Cet instituteur travaille au pied de la carrière gérée par l’entreprise Natural Stones Export Company (NSEC) qui a construit son école. Le quadragénaire lui reproche de ne pas l’entretenir: “ils essaient d’aider, mais quand on voit la taille de l’entreprise, ce n’est pas assez.”

“Le gâteau n’est pas assez gros”, répond le Zimbabwéen Dave van Breda, directeur de NSEC, qui se targue d’avoir dépensé près de 200.000 dollars en oeuvres sociales (bourses scolaires, aide aux transport, réparation de puits…) en 2009.

Son entreprise a également financé la remise en terre de vétérans de la guerre d’indépendance. Dans les années 70, les environs ont été un haut-lieu des combats contre le régime raciste de Rhodésie du Sud et restent un bastion du président Robert Mugabe, au pouvoir depuis 1980.

“Dans une région comme celle-ci, si vous n’avez pas les communautés locales de votre côté, vous ne pouvez pas travailler”, explique M. Van Breda.
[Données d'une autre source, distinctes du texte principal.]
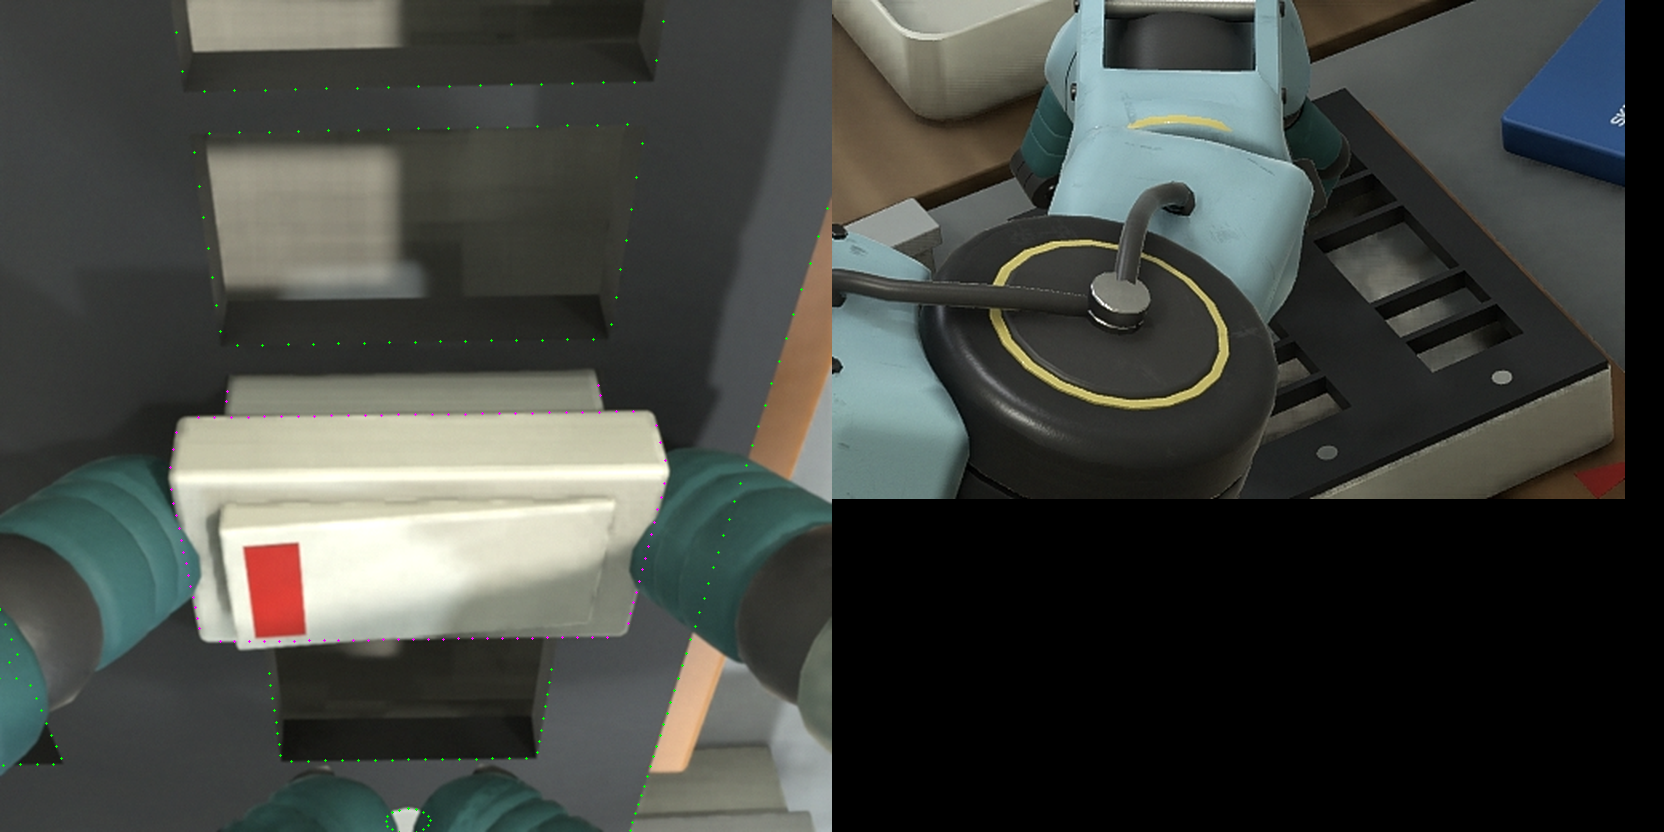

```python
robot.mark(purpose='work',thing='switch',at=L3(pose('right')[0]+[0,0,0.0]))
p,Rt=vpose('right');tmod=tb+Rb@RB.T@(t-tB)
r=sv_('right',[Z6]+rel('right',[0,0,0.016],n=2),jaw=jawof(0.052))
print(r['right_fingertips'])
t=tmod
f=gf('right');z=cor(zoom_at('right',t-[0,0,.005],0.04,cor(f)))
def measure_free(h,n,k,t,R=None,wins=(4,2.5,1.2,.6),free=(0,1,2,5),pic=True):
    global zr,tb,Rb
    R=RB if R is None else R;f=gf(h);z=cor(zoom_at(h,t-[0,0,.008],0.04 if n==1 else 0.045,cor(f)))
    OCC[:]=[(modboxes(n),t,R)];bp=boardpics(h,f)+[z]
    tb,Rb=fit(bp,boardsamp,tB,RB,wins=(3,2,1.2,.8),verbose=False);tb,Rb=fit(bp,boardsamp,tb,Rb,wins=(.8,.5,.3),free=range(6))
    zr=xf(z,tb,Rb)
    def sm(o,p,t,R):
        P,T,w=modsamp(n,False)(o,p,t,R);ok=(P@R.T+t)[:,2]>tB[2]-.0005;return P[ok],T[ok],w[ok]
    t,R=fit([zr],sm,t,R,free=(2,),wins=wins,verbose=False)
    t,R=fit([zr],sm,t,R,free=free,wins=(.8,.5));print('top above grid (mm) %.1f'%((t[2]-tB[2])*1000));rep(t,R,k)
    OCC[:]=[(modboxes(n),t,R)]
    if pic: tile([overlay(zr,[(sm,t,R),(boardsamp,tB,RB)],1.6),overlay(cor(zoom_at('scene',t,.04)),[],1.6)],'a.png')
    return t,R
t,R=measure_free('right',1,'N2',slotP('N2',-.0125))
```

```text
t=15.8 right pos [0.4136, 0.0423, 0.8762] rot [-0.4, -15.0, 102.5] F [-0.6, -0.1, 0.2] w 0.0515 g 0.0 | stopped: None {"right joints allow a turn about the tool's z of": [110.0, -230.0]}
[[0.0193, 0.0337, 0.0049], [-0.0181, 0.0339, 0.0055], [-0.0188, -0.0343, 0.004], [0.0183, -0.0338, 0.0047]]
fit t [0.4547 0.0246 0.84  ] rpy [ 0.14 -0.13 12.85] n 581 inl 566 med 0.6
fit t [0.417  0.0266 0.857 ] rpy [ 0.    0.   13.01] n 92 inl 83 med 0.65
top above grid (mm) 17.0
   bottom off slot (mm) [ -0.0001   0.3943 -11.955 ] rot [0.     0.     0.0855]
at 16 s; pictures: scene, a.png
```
Ses concurrents les plus autarciques n’ont d’ailleurs pas survécu. “A l’heure actuelle, la plupart des carrières ont fermé”, explique Rangani Nyangoro, un ouvrier de 32 ans.
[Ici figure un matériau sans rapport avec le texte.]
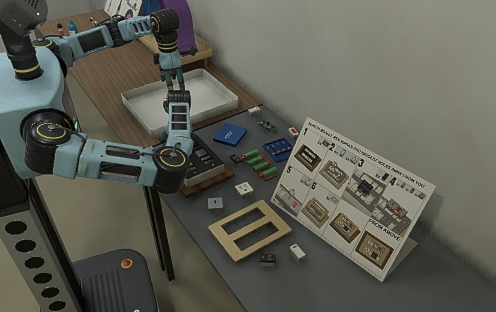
Lui s’estime chanceux d’avoir décroché un emploi chez NSEC malgré son manque de qualification. Il est payé 120 dollars par mois, contre 150 pour les fonctionnaires. “Ce n’est pas assez…”, glisse-t-il pourtant, reprenant le credo de rigueur dans les environs.

“C’est normal que les communautés se tournent vers nous: elles voient leur héritage partir à l’étranger et n’en profitent quasiment pas”, admet M. Van Breda.

Pour lui, le tort revient au gouvernement du président Mugabe qui a décidé il y a quinze ans de classer le granit noir comme minerai et non plus comme pierre. “Avant, on négociait avec les conseils locaux et on leur payait les impôts. Depuis 1995, les royalties vont à l’Etat, ce qui pose un problème parce que cet argent ne revient pas aux communautés”, dit-il.

Partageant cette analyse, l’Association de droit environnemental au Zimbabwe (Zela) milite pour qu’une partie des impôts soit reversée localement.

“Les communautés souffrent des pollutions générées par les carrières, elles devraient aussi bénéficier de ses richesses”, insiste son directeur Mutuso Dhliwayo.